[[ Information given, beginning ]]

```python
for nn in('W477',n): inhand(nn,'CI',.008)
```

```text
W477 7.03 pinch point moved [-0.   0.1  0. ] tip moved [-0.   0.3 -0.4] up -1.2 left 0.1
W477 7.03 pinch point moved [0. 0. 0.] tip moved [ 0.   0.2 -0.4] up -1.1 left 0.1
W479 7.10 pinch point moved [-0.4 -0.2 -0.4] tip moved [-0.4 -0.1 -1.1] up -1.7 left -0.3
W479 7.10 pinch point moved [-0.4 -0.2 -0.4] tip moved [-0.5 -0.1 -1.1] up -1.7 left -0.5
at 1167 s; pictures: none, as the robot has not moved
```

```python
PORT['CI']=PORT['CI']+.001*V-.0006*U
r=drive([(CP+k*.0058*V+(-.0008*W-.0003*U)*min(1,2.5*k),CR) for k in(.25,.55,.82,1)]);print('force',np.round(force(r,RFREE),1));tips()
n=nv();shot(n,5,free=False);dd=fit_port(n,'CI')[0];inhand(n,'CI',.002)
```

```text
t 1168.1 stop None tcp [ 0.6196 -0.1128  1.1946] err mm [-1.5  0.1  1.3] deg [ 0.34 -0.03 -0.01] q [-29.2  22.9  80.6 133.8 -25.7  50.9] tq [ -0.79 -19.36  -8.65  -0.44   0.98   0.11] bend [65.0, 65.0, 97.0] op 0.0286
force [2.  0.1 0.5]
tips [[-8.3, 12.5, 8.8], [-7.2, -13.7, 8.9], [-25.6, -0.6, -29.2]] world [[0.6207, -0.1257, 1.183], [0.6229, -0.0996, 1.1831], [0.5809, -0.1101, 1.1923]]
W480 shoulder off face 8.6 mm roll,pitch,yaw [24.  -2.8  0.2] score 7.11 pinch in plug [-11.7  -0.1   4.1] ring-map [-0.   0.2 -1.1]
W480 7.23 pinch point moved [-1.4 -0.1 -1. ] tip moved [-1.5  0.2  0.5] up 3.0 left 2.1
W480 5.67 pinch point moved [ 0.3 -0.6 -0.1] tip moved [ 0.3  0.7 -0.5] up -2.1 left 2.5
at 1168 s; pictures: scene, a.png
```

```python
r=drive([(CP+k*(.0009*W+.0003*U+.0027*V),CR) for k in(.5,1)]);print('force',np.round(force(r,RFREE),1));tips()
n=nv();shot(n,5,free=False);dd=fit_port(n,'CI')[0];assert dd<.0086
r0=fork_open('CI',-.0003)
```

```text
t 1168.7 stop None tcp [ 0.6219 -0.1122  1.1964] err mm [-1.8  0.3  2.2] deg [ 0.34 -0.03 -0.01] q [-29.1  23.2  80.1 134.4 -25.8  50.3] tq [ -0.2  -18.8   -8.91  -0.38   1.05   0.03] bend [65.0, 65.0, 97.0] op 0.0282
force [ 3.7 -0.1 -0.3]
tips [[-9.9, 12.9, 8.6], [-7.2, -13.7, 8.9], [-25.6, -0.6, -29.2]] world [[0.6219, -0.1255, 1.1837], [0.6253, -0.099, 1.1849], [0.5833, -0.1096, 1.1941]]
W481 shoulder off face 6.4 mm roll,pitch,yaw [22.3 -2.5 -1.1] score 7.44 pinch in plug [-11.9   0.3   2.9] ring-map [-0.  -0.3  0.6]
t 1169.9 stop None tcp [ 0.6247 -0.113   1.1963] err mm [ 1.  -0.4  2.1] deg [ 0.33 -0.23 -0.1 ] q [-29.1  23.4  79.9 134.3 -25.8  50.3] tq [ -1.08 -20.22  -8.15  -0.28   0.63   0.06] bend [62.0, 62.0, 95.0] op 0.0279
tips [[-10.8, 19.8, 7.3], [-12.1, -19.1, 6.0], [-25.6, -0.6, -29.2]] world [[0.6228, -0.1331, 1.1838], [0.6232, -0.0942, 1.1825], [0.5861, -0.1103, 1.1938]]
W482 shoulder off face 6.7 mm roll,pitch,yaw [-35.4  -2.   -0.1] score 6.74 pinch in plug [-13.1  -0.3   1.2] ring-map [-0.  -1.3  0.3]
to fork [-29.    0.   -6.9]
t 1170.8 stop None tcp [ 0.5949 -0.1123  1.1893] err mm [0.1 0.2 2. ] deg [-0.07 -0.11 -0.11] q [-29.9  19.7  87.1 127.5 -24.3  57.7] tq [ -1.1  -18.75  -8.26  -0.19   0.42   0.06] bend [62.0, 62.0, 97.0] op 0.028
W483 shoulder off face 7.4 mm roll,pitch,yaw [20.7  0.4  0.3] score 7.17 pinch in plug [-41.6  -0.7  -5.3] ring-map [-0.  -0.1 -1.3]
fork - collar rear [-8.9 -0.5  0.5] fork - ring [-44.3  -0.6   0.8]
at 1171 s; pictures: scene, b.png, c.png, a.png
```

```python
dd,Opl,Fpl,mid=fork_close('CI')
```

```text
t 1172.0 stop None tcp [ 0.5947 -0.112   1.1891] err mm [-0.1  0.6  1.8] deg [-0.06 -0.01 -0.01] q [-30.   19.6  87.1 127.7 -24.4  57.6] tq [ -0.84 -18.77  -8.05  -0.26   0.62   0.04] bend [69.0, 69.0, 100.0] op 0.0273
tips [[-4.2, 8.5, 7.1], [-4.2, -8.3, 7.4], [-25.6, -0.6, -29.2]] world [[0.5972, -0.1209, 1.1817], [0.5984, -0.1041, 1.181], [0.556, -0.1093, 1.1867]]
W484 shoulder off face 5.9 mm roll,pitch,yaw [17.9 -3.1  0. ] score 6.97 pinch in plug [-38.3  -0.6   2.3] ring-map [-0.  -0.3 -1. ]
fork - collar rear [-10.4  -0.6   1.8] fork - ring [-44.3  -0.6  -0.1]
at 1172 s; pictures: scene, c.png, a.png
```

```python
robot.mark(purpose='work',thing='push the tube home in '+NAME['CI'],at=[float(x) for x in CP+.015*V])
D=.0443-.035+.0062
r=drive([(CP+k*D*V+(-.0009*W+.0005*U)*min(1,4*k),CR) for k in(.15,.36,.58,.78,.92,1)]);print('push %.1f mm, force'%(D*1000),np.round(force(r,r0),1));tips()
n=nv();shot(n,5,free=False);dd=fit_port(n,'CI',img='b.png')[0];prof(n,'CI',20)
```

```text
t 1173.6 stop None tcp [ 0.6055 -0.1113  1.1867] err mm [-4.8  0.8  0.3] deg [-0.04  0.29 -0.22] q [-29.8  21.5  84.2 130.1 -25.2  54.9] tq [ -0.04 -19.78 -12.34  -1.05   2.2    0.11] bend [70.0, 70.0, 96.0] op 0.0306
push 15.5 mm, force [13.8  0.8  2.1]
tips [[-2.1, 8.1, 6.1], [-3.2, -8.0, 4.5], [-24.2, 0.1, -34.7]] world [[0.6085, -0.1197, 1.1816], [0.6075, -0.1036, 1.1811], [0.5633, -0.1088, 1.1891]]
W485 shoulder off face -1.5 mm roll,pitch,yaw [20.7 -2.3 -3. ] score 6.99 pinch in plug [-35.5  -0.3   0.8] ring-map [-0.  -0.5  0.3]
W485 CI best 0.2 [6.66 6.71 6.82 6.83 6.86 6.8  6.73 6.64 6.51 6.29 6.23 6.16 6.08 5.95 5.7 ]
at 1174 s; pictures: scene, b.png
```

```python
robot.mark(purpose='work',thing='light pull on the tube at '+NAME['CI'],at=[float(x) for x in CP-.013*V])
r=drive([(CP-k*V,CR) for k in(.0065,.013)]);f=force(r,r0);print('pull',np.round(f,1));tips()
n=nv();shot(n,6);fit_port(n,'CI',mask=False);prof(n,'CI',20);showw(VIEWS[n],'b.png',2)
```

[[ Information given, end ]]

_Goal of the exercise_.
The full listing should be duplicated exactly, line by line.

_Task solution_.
```python
for nn in('W477',n): inhand(nn,'CI',.008)
```

```text
W477 7.03 pinch point moved [-0.   0.1  0. ] tip moved [-0.   0.3 -0.4] up -1.2 left 0.1
W477 7.03 pinch point moved [0. 0. 0.] tip moved [ 0.   0.2 -0.4] up -1.1 left 0.1
W479 7.10 pinch point moved [-0.4 -0.2 -0.4] tip moved [-0.4 -0.1 -1.1] up -1.7 left -0.3
W479 7.10 pinch point moved [-0.4 -0.2 -0.4] tip moved [-0.5 -0.1 -1.1] up -1.7 left -0.5
at 1167 s; pictures: none, as the robot has not moved
```

```python
PORT['CI']=PORT['CI']+.001*V-.0006*U
r=drive([(CP+k*.0058*V+(-.0008*W-.0003*U)*min(1,2.5*k),CR) for k in(.25,.55,.82,1)]);print('force',np.round(force(r,RFREE),1));tips()
n=nv();shot(n,5,free=False);dd=fit_port(n,'CI')[0];inhand(n,'CI',.002)
```

```text
t 1168.1 stop None tcp [ 0.6196 -0.1128  1.1946] err mm [-1.5  0.1  1.3] deg [ 0.34 -0.03 -0.01] q [-29.2  22.9  80.6 133.8 -25.7  50.9] tq [ -0.79 -19.36  -8.65  -0.44   0.98   0.11] bend [65.0, 65.0, 97.0] op 0.0286
force [2.  0.1 0.5]
tips [[-8.3, 12.5, 8.8], [-7.2, -13.7, 8.9], [-25.6, -0.6, -29.2]] world [[0.6207, -0.1257, 1.183], [0.6229, -0.0996, 1.1831], [0.5809, -0.1101, 1.1923]]
W480 shoulder off face 8.6 mm roll,pitch,yaw [24.  -2.8  0.2] score 7.11 pinch in plug [-11.7  -0.1   4.1] ring-map [-0.   0.2 -1.1]
W480 7.23 pinch point moved [-1.4 -0.1 -1. ] tip moved [-1.5  0.2  0.5] up 3.0 left 2.1
W480 5.67 pinch point moved [ 0.3 -0.6 -0.1] tip moved [ 0.3  0.7 -0.5] up -2.1 left 2.5
at 1168 s; pictures: scene, a.png
```

```python
r=drive([(CP+k*(.0009*W+.0003*U+.0027*V),CR) for k in(.5,1)]);print('force',np.round(force(r,RFREE),1));tips()
n=nv();shot(n,5,free=False);dd=fit_port(n,'CI')[0];assert dd<.0086
r0=fork_open('CI',-.0003)
```

```text
t 1168.7 stop None tcp [ 0.6219 -0.1122  1.1964] err mm [-1.8  0.3  2.2] deg [ 0.34 -0.03 -0.01] q [-29.1  23.2  80.1 134.4 -25.8  50.3] tq [ -0.2  -18.8   -8.91  -0.38   1.05   0.03] bend [65.0, 65.0, 97.0] op 0.0282
force [ 3.7 -0.1 -0.3]
tips [[-9.9, 12.9, 8.6], [-7.2, -13.7, 8.9], [-25.6, -0.6, -29.2]] world [[0.6219, -0.1255, 1.1837], [0.6253, -0.099, 1.1849], [0.5833, -0.1096, 1.1941]]
W481 shoulder off face 6.4 mm roll,pitch,yaw [22.3 -2.5 -1.1] score 7.44 pinch in plug [-11.9   0.3   2.9] ring-map [-0.  -0.3  0.6]
t 1169.9 stop None tcp [ 0.6247 -0.113   1.1963] err mm [ 1.  -0.4  2.1] deg [ 0.33 -0.23 -0.1 ] q [-29.1  23.4  79.9 134.3 -25.8  50.3] tq [ -1.08 -20.22  -8.15  -0.28   0.63   0.06] bend [62.0, 62.0, 95.0] op 0.0279
tips [[-10.8, 19.8, 7.3], [-12.1, -19.1, 6.0], [-25.6, -0.6, -29.2]] world [[0.6228, -0.1331, 1.1838], [0.6232, -0.0942, 1.1825], [0.5861, -0.1103, 1.1938]]
W482 shoulder off face 6.7 mm roll,pitch,yaw [-35.4  -2.   -0.1] score 6.74 pinch in plug [-13.1  -0.3   1.2] ring-map [-0.  -1.3  0.3]
to fork [-29.    0.   -6.9]
t 1170.8 stop None tcp [ 0.5949 -0.1123  1.1893] err mm [0.1 0.2 2. ] deg [-0.07 -0.11 -0.11] q [-29.9  19.7  87.1 127.5 -24.3  57.7] tq [ -1.1  -18.75  -8.26  -0.19   0.42   0.06] bend [62.0, 62.0, 97.0] op 0.028
W483 shoulder off face 7.4 mm roll,pitch,yaw [20.7  0.4  0.3] score 7.17 pinch in plug [-41.6  -0.7  -5.3] ring-map [-0.  -0.1 -1.3]
fork - collar rear [-8.9 -0.5  0.5] fork - ring [-44.3  -0.6   0.8]
at 1171 s; pictures: scene, b.png, c.png, a.png
```

```python
dd,Opl,Fpl,mid=fork_close('CI')
```

```text
t 1172.0 stop None tcp [ 0.5947 -0.112   1.1891] err mm [-0.1  0.6  1.8] deg [-0.06 -0.01 -0.01] q [-30.   19.6  87.1 127.7 -24.4  57.6] tq [ -0.84 -18.77  -8.05  -0.26   0.62   0.04] bend [69.0, 69.0, 100.0] op 0.0273
tips [[-4.2, 8.5, 7.1], [-4.2, -8.3, 7.4], [-25.6, -0.6, -29.2]] world [[0.5972, -0.1209, 1.1817], [0.5984, -0.1041, 1.181], [0.556, -0.1093, 1.1867]]
W484 shoulder off face 5.9 mm roll,pitch,yaw [17.9 -3.1  0. ] score 6.97 pinch in plug [-38.3  -0.6   2.3] ring-map [-0.  -0.3 -1. ]
fork - collar rear [-10.4  -0.6   1.8] fork - ring [-44.3  -0.6  -0.1]
at 1172 s; pictures: scene, c.png, a.png
```

```python
robot.mark(purpose='work',thing='push the tube home in '+NAME['CI'],at=[float(x) for x in CP+.015*V])
D=.0443-.035+.0062
r=drive([(CP+k*D*V+(-.0009*W+.0005*U)*min(1,4*k),CR) for k in(.15,.36,.58,.78,.92,1)]);print('push %.1f mm, force'%(D*1000),np.round(force(r,r0),1));tips()
n=nv();shot(n,5,free=False);dd=fit_port(n,'CI',img='b.png')[0];prof(n,'CI',20)
```

```text
t 1173.6 stop None tcp [ 0.6055 -0.1113  1.1867] err mm [-4.8  0.8  0.3] deg [-0.04  0.29 -0.22] q [-29.8  21.5  84.2 130.1 -25.2  54.9] tq [ -0.04 -19.78 -12.34  -1.05   2.2    0.11] bend [70.0, 70.0, 96.0] op 0.0306
push 15.5 mm, force [13.8  0.8  2.1]
tips [[-2.1, 8.1, 6.1], [-3.2, -8.0, 4.5], [-24.2, 0.1, -34.7]] world [[0.6085, -0.1197, 1.1816], [0.6075, -0.1036, 1.1811], [0.5633, -0.1088, 1.1891]]
W485 shoulder off face -1.5 mm roll,pitch,yaw [20.7 -2.3 -3. ] score 6.99 pinch in plug [-35.5  -0.3   0.8] ring-map [-0.  -0.5  0.3]
W485 CI best 0.2 [6.66 6.71 6.82 6.83 6.86 6.8  6.73 6.64 6.51 6.29 6.23 6.16 6.08 5.95 5.7 ]
at 1174 s; pictures: scene, b.png
```

```python
robot.mark(purpose='work',thing='light pull on the tube at '+NAME['CI'],at=[float(x) for x in CP-.013*V])
r=drive([(CP-k*V,CR) for k in(.0065,.013)]);f=force(r,r0);print('pull',np.round(f,1));tips()
n=nv();shot(n,6);fit_port(n,'CI',mask=False);prof(n,'CI',20);showw(VIEWS[n],'b.png',2)
```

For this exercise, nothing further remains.